Investments in the oil exploration and production (equivalent to ~50% of the annual plan) and gas exploration and production (equivalent to ~12% of the annual plan) will be allocated to reach organic production levels of 725,000 to 730,000 barrels of oil equivalent per day by 2024 (76% crude, 19% gas, and 5% white products) implementing improved recovery technologies to maximize existing resources and protect the production curve against natural field decline. In 2024, it is estimated that approximately 360 development wells will be drilled, with 74% of these in Colombia and 26% in the Permian Basin. Exploration efforts include an estimated 15 wells, primarily in Northern Colombia and the Caribbean offshore.
Transportation investments, constituting 5% of the total 2024 plan, primarily focus on integrity and reliability projects developed by Cenit, Ocensa, ODC, and ODL. The volumes transported are expected to exceed one million daily barrels, in line with the country’s production expectations and refined product demand.

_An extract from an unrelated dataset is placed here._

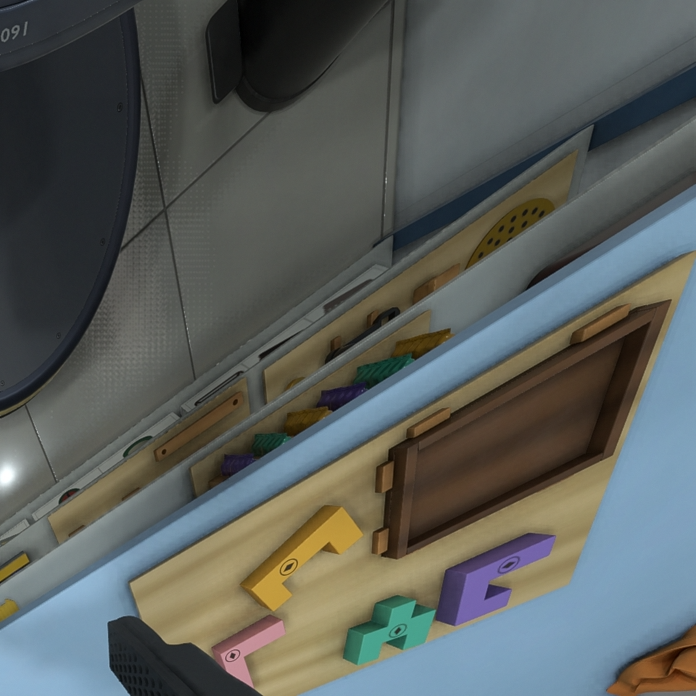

Refining investments, comprising 7% of the total estimated for 2024, continue to focus on ensuring the reliability, availability, and sustainability of operations at the Barrancabermeja and Cartagena refineries. The expected joint load of the refineries is between 420,000 and 430,000 barrels per day.
To advance a fair energy transition alongside the decarbonization of operations in the fossil fuel business, approximately 40% of the investment plan resources will be allocated to unconventional renewable energy projects, natural gas, and transmission and infrastructure, among others. Gas investments in 2024 are estimated to be between 3.1 and 3.5 trillion pesos, with a focus on the Piedemonte Llanero and the Caribbean offshore to produce around 135 thousand barrels of oil equivalent per day (representing ~772 million cubic feet of natural gas), of which ~90% is produced in Colombia.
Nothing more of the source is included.